Assuming that the principal value is wanted, the method below is probably the best way, which computes the PV at infinity by reflecting the integration over the negative axis onto the positive axis.

NIntegrate[Integrand[x] + Integrand[-x], {x, 0, Infinity}]

(*  2.8130684254425558`  *)

@user64494 pointed out that it's a divergent integral (at infinity) and that Method -> "PrincipalValue" computes the principal value only at finite points and not at infinity. Add the singularity at 1 to the interval to get higher precision:

    NIntegrate[Integrand[x] + Integrand[-x], {x, 0, 1, Infinity},...]

(See older part below for discussion of the singularities.)

The OP's NIntegrate[Integrand[x], {x, -10000000, 10000000}] in essence approximates the PV.
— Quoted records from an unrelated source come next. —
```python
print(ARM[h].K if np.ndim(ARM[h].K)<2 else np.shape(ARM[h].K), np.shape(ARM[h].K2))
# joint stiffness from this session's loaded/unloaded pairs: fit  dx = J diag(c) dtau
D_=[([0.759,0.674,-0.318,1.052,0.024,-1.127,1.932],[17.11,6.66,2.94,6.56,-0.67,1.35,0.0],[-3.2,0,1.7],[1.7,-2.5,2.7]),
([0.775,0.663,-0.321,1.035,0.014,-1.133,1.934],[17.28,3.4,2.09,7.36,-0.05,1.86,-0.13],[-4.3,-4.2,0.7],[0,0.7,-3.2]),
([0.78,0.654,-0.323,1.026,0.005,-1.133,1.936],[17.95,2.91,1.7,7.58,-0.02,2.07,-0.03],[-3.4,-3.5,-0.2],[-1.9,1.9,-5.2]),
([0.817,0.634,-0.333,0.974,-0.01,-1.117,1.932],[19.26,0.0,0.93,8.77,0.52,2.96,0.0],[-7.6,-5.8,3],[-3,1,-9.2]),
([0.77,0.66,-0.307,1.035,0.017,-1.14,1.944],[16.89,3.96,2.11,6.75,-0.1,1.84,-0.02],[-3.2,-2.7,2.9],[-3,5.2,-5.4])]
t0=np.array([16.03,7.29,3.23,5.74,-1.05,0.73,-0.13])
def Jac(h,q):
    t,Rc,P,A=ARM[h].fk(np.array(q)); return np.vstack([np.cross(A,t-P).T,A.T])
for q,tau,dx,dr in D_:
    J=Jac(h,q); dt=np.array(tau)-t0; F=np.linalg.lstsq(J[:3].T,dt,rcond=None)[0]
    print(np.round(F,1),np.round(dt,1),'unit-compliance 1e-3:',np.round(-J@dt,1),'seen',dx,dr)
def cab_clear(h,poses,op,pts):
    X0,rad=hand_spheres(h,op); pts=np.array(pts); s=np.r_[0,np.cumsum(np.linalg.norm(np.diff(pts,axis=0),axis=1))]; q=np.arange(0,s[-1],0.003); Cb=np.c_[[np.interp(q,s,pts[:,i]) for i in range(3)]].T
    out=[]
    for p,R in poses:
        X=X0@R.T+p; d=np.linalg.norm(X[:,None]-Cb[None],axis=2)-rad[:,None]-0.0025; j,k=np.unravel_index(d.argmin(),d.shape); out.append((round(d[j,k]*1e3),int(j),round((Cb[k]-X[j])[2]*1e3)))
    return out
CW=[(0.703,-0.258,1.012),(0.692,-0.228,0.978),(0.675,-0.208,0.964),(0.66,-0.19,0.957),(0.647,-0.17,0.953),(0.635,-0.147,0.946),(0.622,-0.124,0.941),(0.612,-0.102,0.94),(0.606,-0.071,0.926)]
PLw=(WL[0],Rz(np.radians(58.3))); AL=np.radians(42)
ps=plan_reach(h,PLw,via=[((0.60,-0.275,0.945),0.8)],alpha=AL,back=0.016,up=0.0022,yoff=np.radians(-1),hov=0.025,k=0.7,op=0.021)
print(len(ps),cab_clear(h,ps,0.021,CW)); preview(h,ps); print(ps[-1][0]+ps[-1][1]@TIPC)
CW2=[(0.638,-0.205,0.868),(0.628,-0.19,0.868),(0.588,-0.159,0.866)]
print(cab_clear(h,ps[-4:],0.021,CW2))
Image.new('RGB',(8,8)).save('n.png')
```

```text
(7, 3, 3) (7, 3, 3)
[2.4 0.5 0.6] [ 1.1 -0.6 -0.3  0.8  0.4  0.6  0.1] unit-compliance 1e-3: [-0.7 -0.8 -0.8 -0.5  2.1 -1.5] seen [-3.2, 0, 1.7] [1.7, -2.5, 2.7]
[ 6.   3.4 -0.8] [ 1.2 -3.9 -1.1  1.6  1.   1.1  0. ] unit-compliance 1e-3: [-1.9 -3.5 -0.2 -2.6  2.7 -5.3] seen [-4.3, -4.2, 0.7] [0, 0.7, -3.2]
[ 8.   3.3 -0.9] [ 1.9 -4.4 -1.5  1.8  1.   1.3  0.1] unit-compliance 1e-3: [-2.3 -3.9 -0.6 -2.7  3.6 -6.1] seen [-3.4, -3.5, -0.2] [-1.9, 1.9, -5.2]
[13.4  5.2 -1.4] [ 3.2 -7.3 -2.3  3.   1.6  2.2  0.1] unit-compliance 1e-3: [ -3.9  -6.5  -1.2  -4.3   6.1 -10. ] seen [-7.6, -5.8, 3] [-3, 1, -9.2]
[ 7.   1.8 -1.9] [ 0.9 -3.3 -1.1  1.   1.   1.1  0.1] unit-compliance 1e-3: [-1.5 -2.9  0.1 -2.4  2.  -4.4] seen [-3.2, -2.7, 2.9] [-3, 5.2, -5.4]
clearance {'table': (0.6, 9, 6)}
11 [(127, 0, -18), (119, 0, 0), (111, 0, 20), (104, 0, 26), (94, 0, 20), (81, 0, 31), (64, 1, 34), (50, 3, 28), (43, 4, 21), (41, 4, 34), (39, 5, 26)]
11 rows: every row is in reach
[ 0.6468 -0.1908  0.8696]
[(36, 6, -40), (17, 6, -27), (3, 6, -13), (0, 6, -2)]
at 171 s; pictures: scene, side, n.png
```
I can get them to agree in this way:

sing = SortBy[
   x /. Solve[FunctionSingularities[Integrand[x], x], x, Reals], N];
N@sing

(*  {-1., -0.56984, 0., 2.1479}  *)

NIntegrate[integrand[x], 
 Evaluate@{x, -10000000, Sequence @@ sing, 10000000}]
NIntegrate[integrand[x],
 Evaluate@{x, -Infinity, Sequence @@ sing, Infinity}, 
 WorkingPrecision -> 32, PrecisionGoal -> 6, AccuracyGoal -> 20, 
 Method -> "PrincipalValue"]

(*
  2.813065409383123       (no warnings)
  2.81306842613267712727  (warnings omitted)
*)

At -1 and 0, there seem to be infinite derivatives, so-called "weak" singularities. At the other two "singularities" there might be numerical difficulties from subtractive cancellation (e.g. they're where the denominator (1 + x)^2 - Abs[x]^3 is zero). Weak singularities tend to make convergence harder.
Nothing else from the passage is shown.